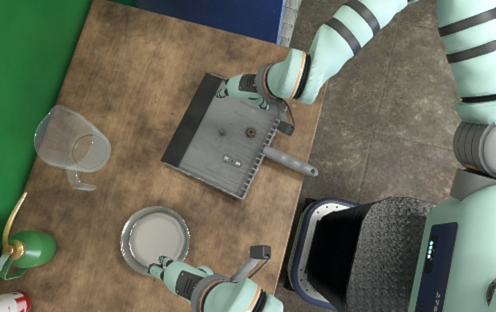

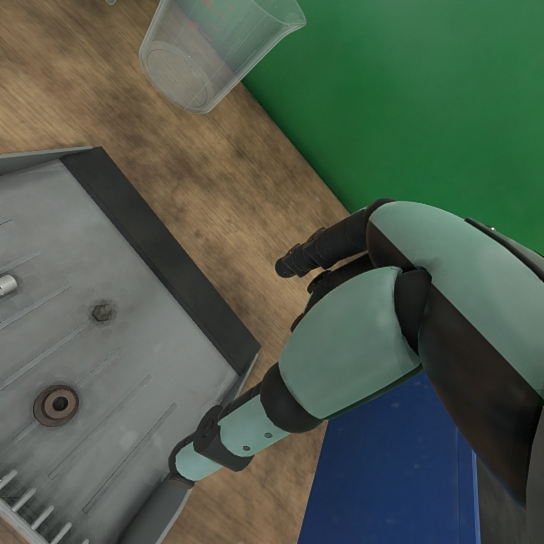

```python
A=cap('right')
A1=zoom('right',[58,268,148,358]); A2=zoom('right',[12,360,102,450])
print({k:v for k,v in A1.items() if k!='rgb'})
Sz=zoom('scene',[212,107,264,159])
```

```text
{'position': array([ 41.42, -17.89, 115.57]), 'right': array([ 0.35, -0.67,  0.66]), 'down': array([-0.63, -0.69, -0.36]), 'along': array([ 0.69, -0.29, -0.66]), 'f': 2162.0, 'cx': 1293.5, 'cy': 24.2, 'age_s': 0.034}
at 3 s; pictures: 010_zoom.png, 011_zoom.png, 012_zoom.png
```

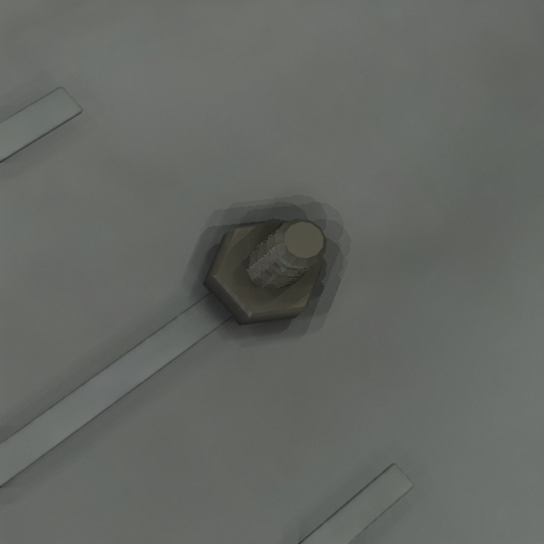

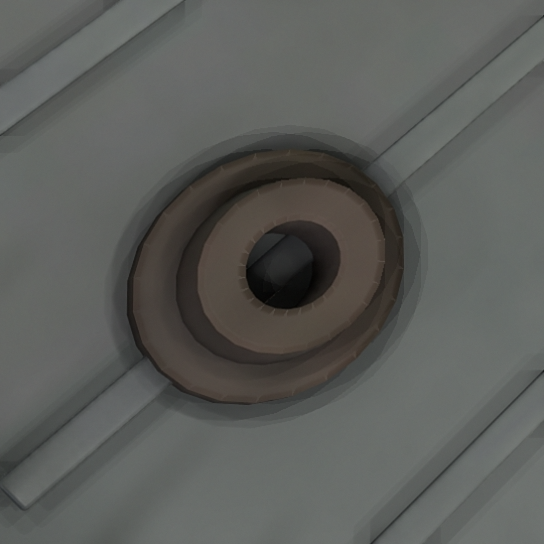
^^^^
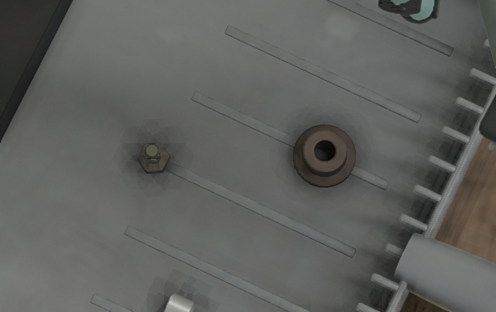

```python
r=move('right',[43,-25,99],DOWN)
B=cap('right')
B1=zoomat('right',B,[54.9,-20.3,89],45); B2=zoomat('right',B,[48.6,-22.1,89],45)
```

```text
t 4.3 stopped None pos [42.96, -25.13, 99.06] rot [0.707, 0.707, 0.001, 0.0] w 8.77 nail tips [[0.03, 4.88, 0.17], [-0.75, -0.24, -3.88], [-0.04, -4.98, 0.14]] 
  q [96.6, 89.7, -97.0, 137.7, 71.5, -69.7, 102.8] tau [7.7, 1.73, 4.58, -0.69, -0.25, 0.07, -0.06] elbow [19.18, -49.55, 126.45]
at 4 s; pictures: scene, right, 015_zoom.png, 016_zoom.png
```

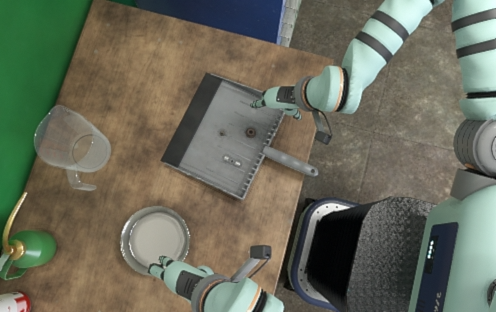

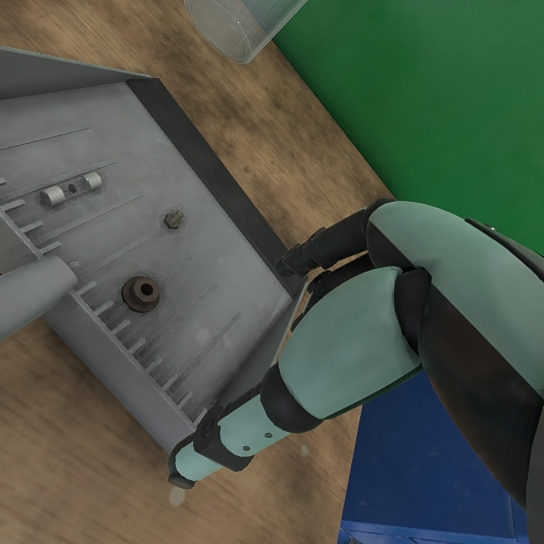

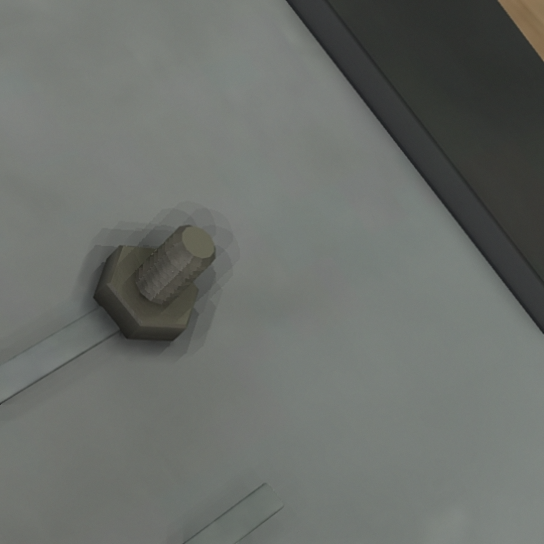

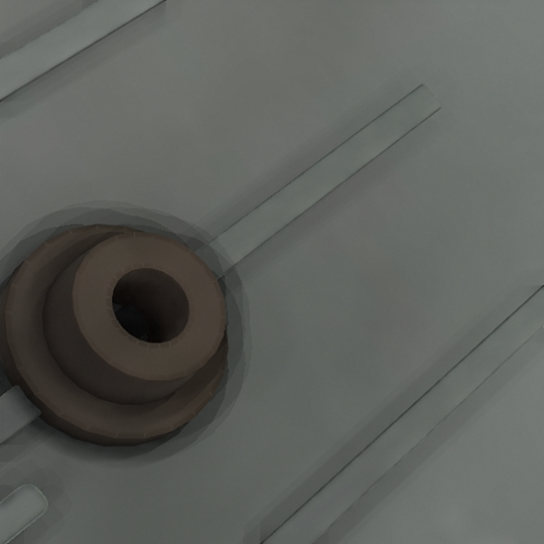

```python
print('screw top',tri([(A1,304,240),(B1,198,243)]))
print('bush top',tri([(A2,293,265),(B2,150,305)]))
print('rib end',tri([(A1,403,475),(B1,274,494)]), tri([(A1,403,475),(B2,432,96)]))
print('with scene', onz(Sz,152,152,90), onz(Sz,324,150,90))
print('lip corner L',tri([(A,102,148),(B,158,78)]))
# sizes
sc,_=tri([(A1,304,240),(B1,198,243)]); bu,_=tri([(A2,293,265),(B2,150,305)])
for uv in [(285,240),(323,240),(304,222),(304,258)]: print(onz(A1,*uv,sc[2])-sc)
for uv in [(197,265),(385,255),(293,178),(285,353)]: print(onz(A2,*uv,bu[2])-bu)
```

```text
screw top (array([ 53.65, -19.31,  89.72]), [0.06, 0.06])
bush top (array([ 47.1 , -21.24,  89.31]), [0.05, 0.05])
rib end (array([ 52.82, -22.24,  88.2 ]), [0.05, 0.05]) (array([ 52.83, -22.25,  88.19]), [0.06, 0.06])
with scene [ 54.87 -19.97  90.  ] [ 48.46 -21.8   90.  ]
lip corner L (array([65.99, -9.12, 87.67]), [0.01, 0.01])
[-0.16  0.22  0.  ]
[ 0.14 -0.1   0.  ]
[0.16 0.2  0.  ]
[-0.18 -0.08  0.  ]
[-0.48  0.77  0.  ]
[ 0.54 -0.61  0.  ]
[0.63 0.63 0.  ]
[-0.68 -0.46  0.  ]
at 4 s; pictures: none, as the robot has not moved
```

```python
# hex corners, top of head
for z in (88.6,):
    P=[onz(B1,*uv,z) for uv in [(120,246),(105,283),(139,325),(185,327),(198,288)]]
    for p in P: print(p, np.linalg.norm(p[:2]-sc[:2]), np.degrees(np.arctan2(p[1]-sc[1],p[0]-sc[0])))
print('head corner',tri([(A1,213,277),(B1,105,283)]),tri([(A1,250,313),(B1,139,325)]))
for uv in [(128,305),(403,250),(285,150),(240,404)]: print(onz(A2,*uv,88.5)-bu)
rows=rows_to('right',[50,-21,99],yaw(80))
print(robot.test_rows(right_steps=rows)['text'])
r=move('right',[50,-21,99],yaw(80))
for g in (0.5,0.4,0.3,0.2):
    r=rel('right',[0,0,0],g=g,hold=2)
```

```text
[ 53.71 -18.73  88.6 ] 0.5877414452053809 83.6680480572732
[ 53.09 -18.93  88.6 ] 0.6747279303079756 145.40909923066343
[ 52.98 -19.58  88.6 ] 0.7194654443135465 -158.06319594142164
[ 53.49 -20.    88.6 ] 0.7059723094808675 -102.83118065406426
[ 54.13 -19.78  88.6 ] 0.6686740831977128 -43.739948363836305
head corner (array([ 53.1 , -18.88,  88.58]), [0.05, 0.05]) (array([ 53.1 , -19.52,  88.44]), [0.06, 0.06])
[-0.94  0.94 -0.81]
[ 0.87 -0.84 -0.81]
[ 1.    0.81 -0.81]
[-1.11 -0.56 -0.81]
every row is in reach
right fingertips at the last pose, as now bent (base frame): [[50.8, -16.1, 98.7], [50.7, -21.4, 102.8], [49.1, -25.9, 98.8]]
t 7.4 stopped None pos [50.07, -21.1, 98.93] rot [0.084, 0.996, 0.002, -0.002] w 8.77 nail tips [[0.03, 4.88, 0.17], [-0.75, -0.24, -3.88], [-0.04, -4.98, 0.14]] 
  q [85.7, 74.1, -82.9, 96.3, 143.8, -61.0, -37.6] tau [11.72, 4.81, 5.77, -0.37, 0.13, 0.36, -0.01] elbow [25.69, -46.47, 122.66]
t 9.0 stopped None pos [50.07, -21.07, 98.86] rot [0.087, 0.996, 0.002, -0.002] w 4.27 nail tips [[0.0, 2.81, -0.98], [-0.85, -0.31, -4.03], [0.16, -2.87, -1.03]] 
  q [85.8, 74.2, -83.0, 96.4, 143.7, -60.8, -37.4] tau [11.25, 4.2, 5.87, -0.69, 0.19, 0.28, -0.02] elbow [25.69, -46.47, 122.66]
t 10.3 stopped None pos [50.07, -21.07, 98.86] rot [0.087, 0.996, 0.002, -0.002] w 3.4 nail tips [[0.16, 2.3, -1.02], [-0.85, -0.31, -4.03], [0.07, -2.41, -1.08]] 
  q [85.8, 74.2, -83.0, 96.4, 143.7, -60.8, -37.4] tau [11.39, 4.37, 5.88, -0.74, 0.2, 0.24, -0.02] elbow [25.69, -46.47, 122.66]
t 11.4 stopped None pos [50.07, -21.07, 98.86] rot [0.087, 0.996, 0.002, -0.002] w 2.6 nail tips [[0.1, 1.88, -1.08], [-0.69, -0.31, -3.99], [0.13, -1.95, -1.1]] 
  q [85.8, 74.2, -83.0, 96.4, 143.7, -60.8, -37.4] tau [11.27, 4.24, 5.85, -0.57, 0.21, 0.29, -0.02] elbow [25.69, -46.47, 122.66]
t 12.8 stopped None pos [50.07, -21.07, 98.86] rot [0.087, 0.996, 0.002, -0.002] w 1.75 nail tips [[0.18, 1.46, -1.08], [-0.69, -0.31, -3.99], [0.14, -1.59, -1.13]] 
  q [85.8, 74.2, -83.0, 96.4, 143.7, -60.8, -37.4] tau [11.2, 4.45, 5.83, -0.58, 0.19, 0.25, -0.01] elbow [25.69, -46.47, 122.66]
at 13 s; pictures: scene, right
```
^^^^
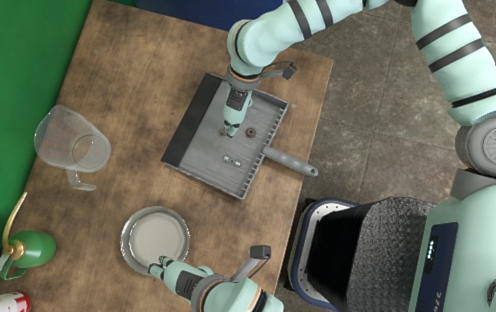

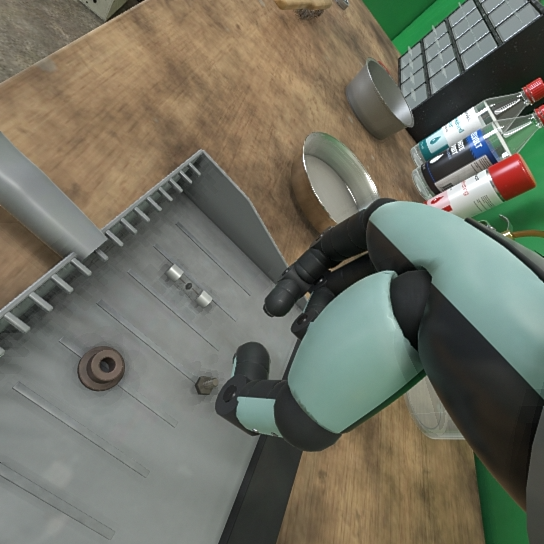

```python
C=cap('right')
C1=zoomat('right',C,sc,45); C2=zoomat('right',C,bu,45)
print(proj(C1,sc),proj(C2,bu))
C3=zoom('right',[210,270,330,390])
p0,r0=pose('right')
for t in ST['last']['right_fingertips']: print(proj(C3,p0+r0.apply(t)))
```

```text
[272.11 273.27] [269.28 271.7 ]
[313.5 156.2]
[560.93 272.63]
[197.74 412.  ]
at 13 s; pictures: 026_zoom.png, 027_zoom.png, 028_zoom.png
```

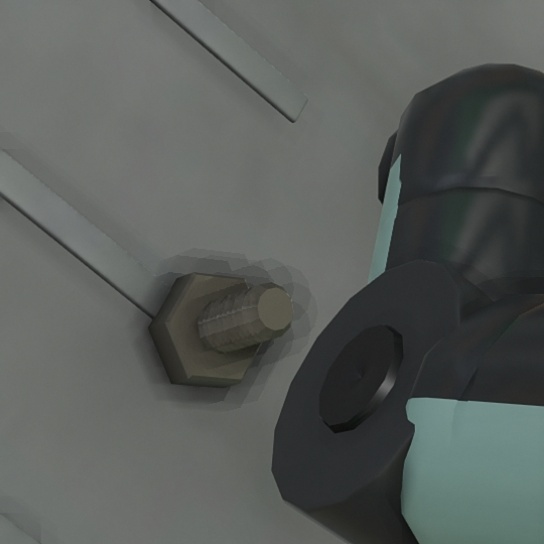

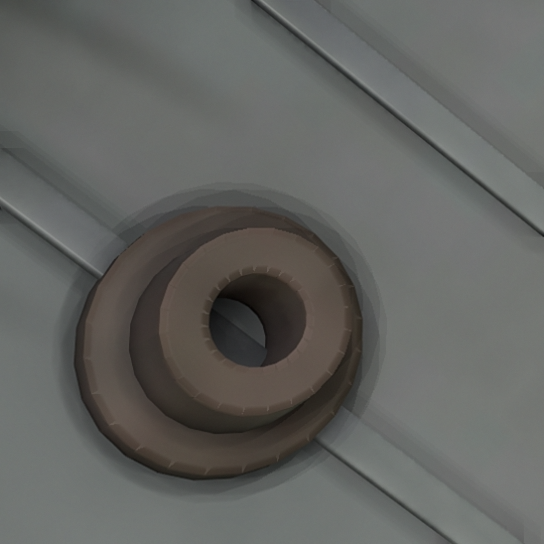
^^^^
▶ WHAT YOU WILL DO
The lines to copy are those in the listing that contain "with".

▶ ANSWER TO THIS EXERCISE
print('with scene', onz(Sz,152,152,90), onz(Sz,324,150,90))
with scene [ 54.87 -19.97  90.  ] [ 48.46 -21.8   90.  ]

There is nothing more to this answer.